Major metro areas with vacancy rates above the national average included Indianapolis (3.0%), Tampa (2.9%), Miami (2.8%), Cleveland (2.8%), and St. Louis (2.6%).While shrinking inventory of available housing is still plaguing many markets, these five continue to struggle with too many vacant homes.

“Across the Ohio markets, occupancy demand is fueling a robust seller’s market for residential and commercial real estate,” said Michael Mahon, president at HER Realtors, covering the Ohio markets of Dayton, Columbus and Cincinnati.

“With vacancy rates low, situations such as leasebacks and delayed occupancy are factors of concern in trying to get timing aligned for possession transfer in many communities. Couple this demand with the added necessary timing factors of the new Federal TRID disclosure process for 2016, and there is an even more heightened need for clear and consistent communication between buyers and sellers involving the timing and expectations of possession transfer regarding real estate transactions.”
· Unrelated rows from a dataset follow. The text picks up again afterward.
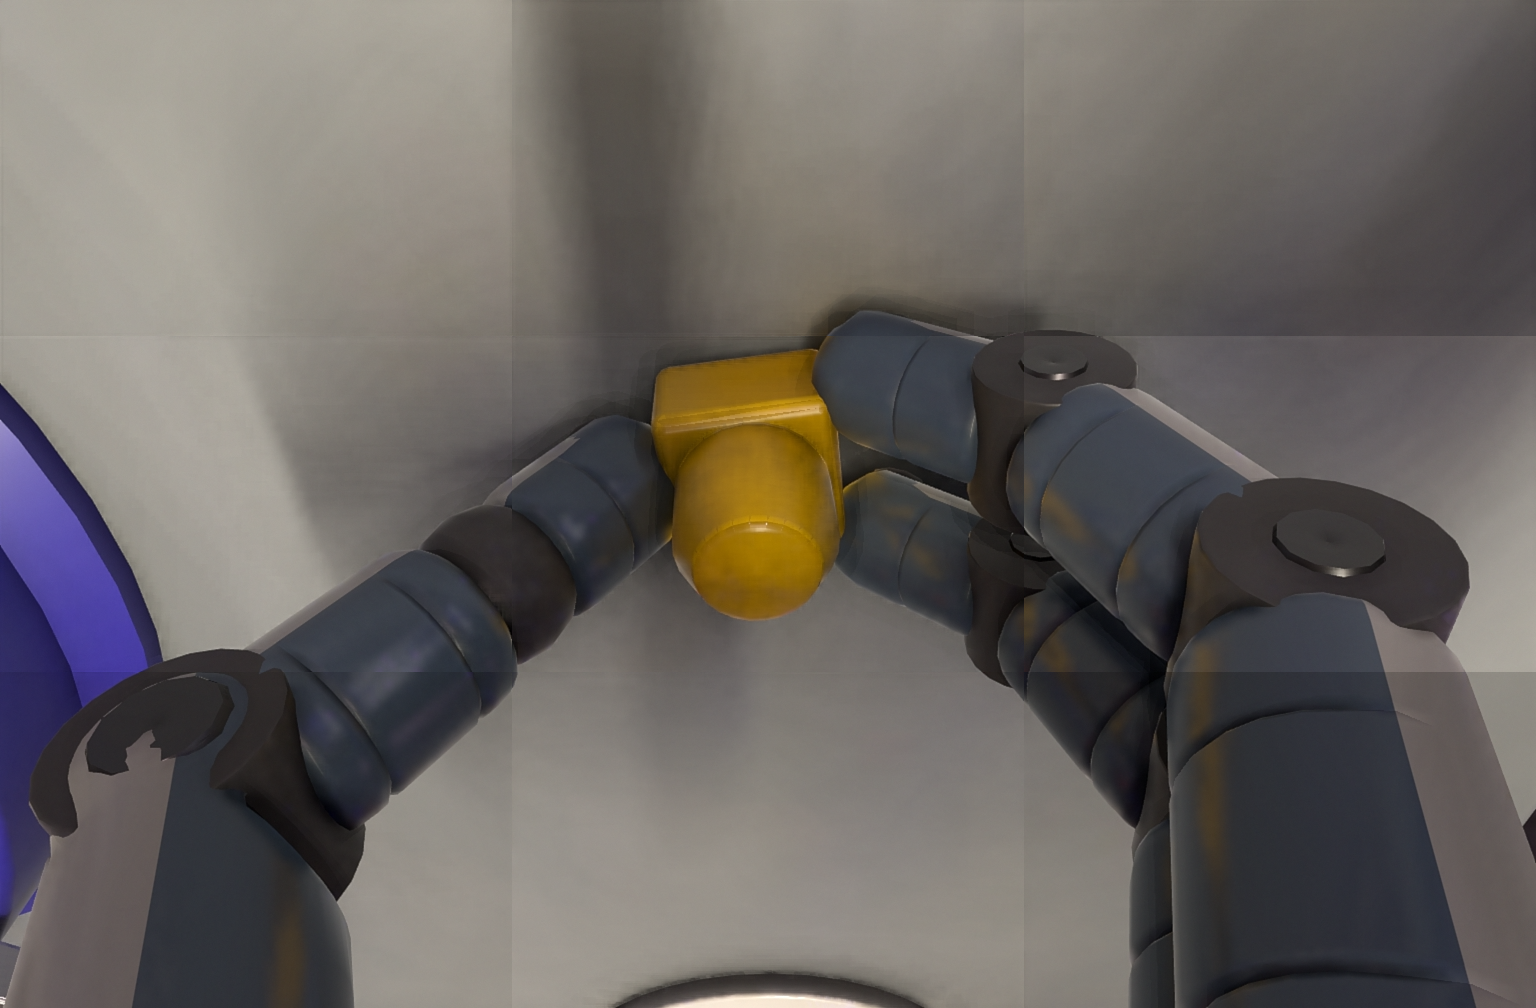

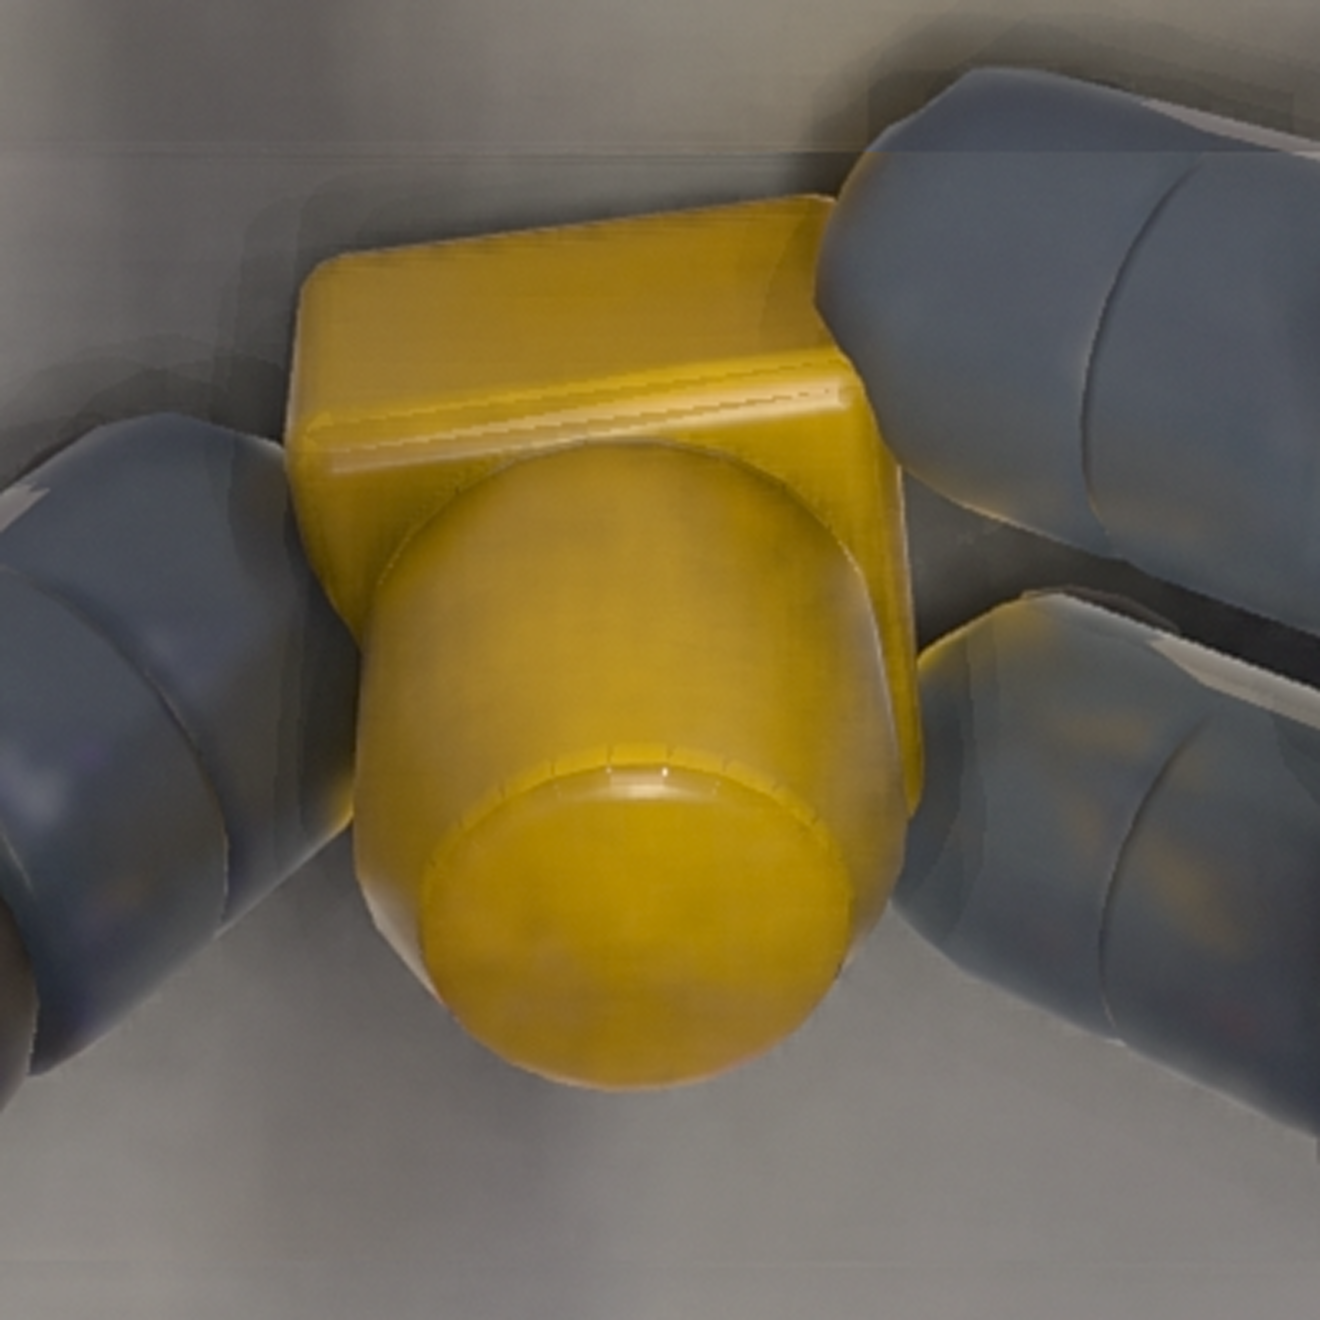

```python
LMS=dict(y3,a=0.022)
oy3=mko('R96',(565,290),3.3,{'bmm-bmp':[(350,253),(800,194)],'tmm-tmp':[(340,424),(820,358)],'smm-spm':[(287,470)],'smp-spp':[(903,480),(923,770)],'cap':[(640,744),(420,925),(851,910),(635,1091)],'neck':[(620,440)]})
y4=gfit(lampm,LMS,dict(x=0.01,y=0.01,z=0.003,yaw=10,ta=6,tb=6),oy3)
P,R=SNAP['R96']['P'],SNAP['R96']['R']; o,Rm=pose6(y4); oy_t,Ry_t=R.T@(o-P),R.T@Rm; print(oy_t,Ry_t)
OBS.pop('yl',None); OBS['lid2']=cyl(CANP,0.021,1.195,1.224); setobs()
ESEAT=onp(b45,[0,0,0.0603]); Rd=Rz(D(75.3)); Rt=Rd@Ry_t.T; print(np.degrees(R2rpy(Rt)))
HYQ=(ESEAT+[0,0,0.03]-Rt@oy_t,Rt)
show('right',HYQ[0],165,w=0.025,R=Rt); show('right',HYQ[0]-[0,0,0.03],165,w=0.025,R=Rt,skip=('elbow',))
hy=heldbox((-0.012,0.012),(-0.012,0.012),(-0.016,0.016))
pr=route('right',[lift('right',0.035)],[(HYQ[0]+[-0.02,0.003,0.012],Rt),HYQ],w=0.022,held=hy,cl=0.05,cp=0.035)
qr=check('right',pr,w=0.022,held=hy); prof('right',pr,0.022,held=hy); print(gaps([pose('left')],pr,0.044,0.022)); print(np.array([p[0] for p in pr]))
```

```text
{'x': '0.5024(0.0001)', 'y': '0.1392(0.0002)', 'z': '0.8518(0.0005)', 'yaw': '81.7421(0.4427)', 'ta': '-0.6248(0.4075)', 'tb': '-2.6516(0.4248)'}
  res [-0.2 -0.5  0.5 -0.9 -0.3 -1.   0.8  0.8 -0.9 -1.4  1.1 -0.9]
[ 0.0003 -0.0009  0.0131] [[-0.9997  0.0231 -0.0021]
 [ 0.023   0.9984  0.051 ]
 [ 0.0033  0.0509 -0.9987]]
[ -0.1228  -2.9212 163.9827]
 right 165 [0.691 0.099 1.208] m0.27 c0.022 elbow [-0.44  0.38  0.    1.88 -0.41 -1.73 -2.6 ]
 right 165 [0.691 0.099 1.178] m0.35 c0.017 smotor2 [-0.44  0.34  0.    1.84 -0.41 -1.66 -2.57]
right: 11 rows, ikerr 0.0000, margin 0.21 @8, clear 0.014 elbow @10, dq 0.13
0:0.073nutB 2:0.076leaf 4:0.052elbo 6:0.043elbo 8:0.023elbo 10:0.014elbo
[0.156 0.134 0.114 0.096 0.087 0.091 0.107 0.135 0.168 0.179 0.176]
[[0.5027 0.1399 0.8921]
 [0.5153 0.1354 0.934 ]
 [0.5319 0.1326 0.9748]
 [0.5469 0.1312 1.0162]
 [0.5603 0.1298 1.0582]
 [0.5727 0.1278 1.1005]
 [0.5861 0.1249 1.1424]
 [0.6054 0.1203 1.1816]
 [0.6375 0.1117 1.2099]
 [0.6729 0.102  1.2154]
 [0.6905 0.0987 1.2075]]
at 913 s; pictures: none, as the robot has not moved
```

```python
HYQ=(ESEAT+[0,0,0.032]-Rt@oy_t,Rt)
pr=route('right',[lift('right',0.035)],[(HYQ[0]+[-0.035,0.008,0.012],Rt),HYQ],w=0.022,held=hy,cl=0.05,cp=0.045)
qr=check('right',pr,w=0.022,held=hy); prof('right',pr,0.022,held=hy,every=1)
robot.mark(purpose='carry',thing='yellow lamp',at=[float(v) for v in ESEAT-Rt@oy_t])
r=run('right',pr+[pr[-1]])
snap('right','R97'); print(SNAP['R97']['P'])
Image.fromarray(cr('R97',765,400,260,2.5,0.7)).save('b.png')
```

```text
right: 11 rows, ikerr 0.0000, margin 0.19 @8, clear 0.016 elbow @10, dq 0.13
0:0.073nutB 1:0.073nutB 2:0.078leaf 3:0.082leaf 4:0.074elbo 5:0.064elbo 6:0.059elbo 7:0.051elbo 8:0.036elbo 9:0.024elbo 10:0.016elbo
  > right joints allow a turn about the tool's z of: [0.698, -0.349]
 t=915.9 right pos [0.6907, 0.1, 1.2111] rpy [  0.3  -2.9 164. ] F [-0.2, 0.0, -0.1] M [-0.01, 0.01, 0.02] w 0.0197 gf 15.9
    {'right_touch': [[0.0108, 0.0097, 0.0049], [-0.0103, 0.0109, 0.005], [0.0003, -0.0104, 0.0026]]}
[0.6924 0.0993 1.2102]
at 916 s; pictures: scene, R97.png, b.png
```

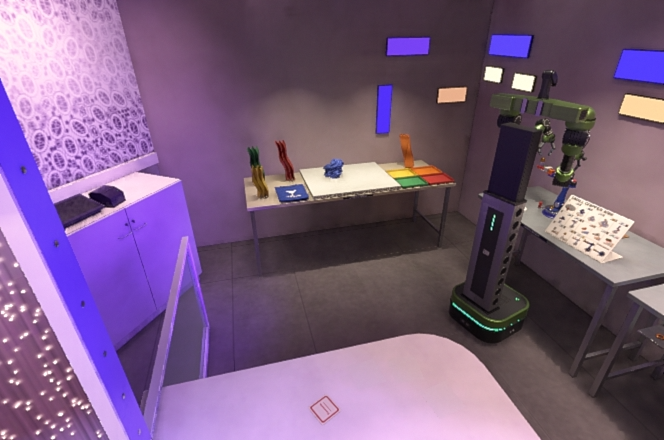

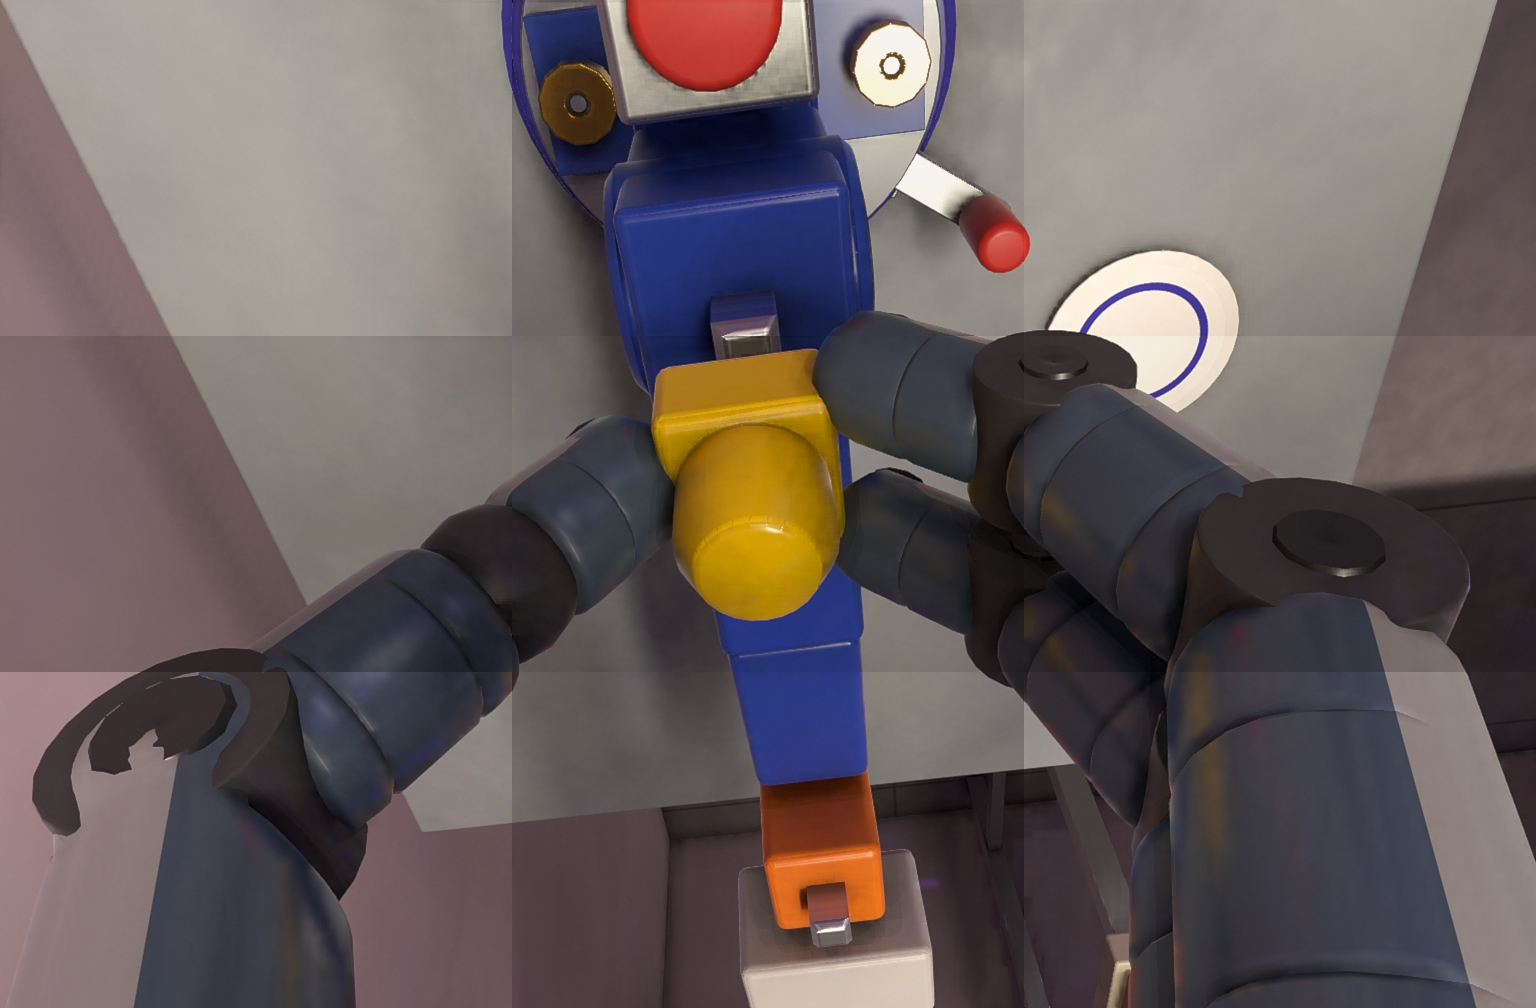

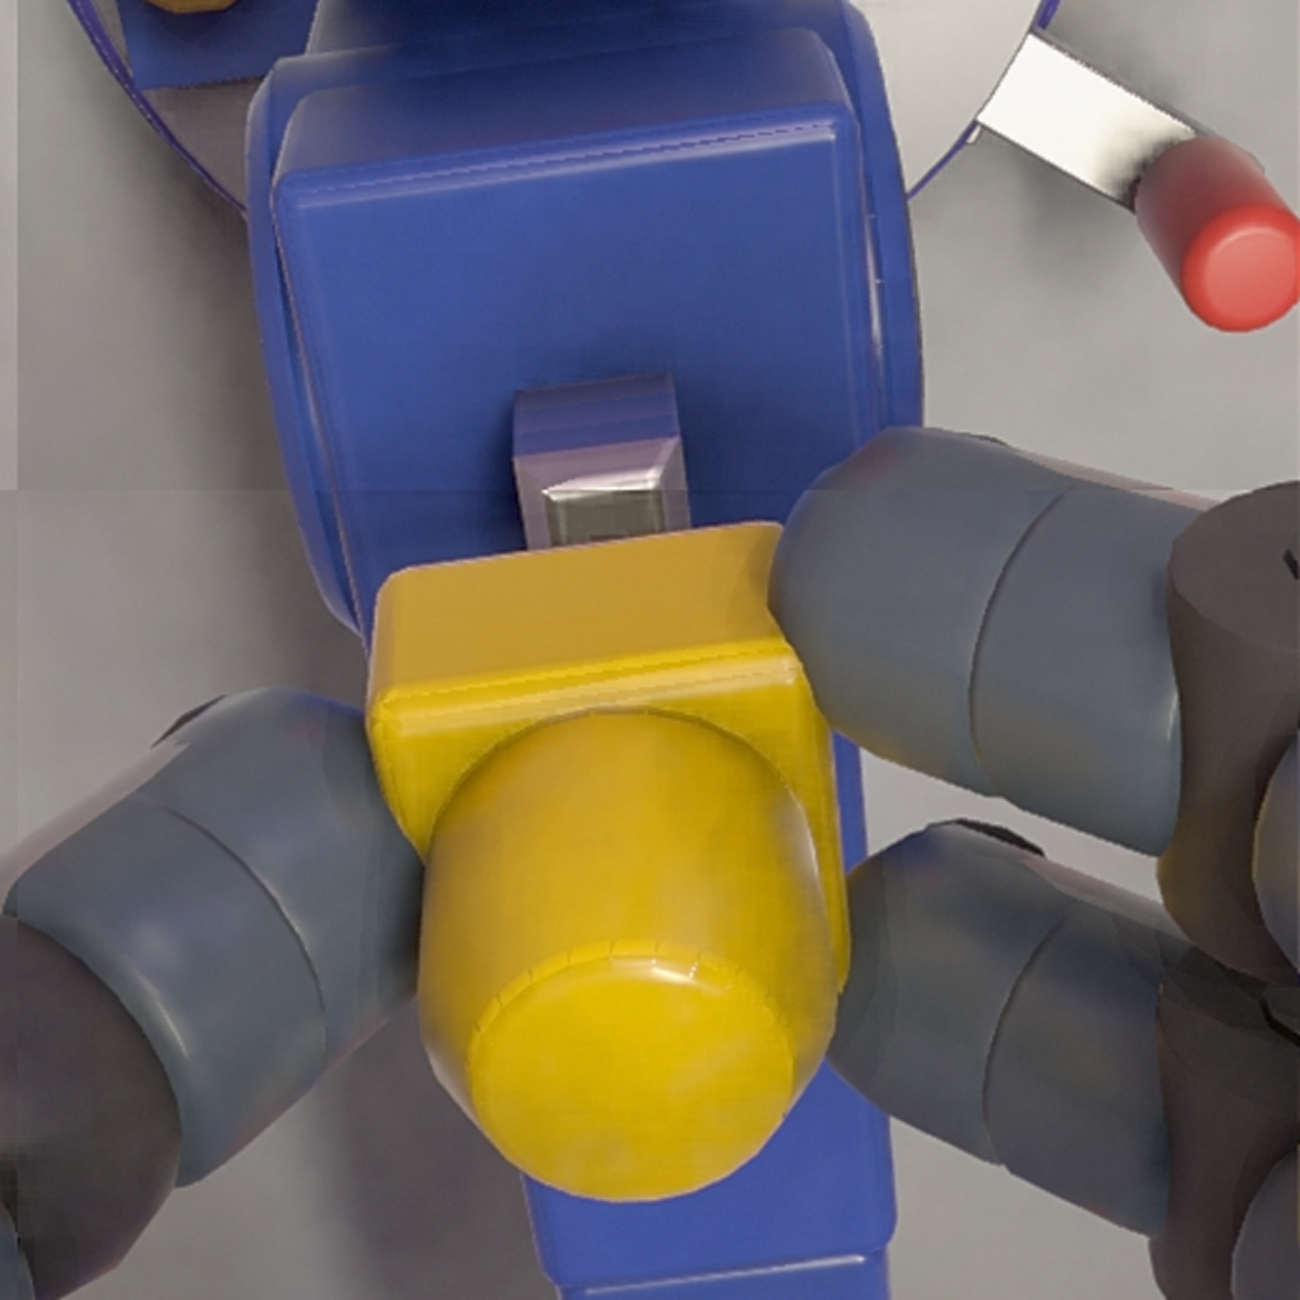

According to the report, properties in the foreclosure process accounted for 1.5% (19,793) of all vacant properties nationwide, but the number of these “zombie” foreclosures was down 4% from a year ago when there were 20,575 nationwide.

States that were affected in 2015 from zombie foreclosures were Massachusetts (up 167%), Oklahoma (up 89%), Michigan (up 71%), Arizona (up 52%), and New Jersey (up 49%).

Metro areas that were also affected in 2015 were Worcester, Massachusetts (up 163%), Providence, Rhode Island (up 148%), Boston (up 111%), St. Louis (up 108%), and Detroit (up 71%).

RealtyTrac also states that while Investment properties are more likely to be vacant at 4.3%, investment property vacancy rates a rock-bottom 3% in more than one-third of U.S. markets which is good news for landlords but bad news for renters in those markets.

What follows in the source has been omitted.